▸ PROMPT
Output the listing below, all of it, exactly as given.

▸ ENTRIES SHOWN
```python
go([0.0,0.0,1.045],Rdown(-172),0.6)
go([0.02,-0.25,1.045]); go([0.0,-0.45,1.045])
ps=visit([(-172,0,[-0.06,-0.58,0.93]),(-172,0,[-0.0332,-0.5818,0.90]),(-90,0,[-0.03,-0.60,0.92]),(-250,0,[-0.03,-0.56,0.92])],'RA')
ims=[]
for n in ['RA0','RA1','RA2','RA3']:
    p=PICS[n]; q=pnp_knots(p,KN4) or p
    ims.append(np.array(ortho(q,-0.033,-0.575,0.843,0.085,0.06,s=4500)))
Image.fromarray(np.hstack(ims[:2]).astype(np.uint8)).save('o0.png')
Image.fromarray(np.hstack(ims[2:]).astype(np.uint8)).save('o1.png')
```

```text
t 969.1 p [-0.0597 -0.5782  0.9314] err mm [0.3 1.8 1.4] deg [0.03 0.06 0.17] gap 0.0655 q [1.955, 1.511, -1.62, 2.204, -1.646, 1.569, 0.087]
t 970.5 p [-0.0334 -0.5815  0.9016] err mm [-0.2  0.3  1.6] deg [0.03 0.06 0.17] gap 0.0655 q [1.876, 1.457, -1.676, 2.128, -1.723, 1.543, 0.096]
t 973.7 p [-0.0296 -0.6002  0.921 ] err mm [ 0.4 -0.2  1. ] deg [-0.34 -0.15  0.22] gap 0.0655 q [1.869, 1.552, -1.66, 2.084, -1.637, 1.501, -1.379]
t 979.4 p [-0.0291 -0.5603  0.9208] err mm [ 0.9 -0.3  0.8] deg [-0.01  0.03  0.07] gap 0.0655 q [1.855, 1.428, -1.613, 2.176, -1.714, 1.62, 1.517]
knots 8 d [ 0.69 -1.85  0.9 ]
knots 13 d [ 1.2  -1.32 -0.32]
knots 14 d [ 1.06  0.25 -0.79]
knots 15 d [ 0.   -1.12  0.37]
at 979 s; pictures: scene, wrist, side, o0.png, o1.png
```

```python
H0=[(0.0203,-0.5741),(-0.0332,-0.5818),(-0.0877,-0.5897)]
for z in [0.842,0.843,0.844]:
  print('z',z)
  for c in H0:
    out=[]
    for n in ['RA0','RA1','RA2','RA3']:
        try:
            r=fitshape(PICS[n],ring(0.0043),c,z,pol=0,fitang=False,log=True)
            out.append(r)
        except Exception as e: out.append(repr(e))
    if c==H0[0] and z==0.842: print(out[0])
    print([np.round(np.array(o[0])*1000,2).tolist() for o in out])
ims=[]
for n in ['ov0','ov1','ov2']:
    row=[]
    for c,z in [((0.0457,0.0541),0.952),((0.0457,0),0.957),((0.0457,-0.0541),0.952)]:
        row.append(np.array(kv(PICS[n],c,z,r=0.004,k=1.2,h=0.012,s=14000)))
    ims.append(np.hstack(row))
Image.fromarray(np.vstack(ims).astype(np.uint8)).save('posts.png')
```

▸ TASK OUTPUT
```python
go([0.0,0.0,1.045],Rdown(-172),0.6)
go([0.02,-0.25,1.045]); go([0.0,-0.45,1.045])
ps=visit([(-172,0,[-0.06,-0.58,0.93]),(-172,0,[-0.0332,-0.5818,0.90]),(-90,0,[-0.03,-0.60,0.92]),(-250,0,[-0.03,-0.56,0.92])],'RA')
ims=[]
for n in ['RA0','RA1','RA2','RA3']:
    p=PICS[n]; q=pnp_knots(p,KN4) or p
    ims.append(np.array(ortho(q,-0.033,-0.575,0.843,0.085,0.06,s=4500)))
Image.fromarray(np.hstack(ims[:2]).astype(np.uint8)).save('o0.png')
Image.fromarray(np.hstack(ims[2:]).astype(np.uint8)).save('o1.png')
```

```text
t 969.1 p [-0.0597 -0.5782  0.9314] err mm [0.3 1.8 1.4] deg [0.03 0.06 0.17] gap 0.0655 q [1.955, 1.511, -1.62, 2.204, -1.646, 1.569, 0.087]
t 970.5 p [-0.0334 -0.5815  0.9016] err mm [-0.2  0.3  1.6] deg [0.03 0.06 0.17] gap 0.0655 q [1.876, 1.457, -1.676, 2.128, -1.723, 1.543, 0.096]
t 973.7 p [-0.0296 -0.6002  0.921 ] err mm [ 0.4 -0.2  1. ] deg [-0.34 -0.15  0.22] gap 0.0655 q [1.869, 1.552, -1.66, 2.084, -1.637, 1.501, -1.379]
t 979.4 p [-0.0291 -0.5603  0.9208] err mm [ 0.9 -0.3  0.8] deg [-0.01  0.03  0.07] gap 0.0655 q [1.855, 1.428, -1.613, 2.176, -1.714, 1.62, 1.517]
knots 8 d [ 0.69 -1.85  0.9 ]
knots 13 d [ 1.2  -1.32 -0.32]
knots 14 d [ 1.06  0.25 -0.79]
knots 15 d [ 0.   -1.12  0.37]
at 979 s; pictures: scene, wrist, side, o0.png, o1.png
```

```python
H0=[(0.0203,-0.5741),(-0.0332,-0.5818),(-0.0877,-0.5897)]
for z in [0.842,0.843,0.844]:
  print('z',z)
  for c in H0:
    out=[]
    for n in ['RA0','RA1','RA2','RA3']:
        try:
            r=fitshape(PICS[n],ring(0.0043),c,z,pol=0,fitang=False,log=True)
            out.append(r)
        except Exception as e: out.append(repr(e))
    if c==H0[0] and z==0.842: print(out[0])
    print([np.round(np.array(o[0])*1000,2).tolist() for o in out])
ims=[]
for n in ['ov0','ov1','ov2']:
    row=[]
    for c,z in [((0.0457,0.0541),0.952),((0.0457,0),0.957),((0.0457,-0.0541),0.952)]:
        row.append(np.array(kv(PICS[n],c,z,r=0.004,k=1.2,h=0.012,s=14000)))
    ims.append(np.hstack(row))
Image.fromarray(np.vstack(ims).astype(np.uint8)).save('posts.png')
```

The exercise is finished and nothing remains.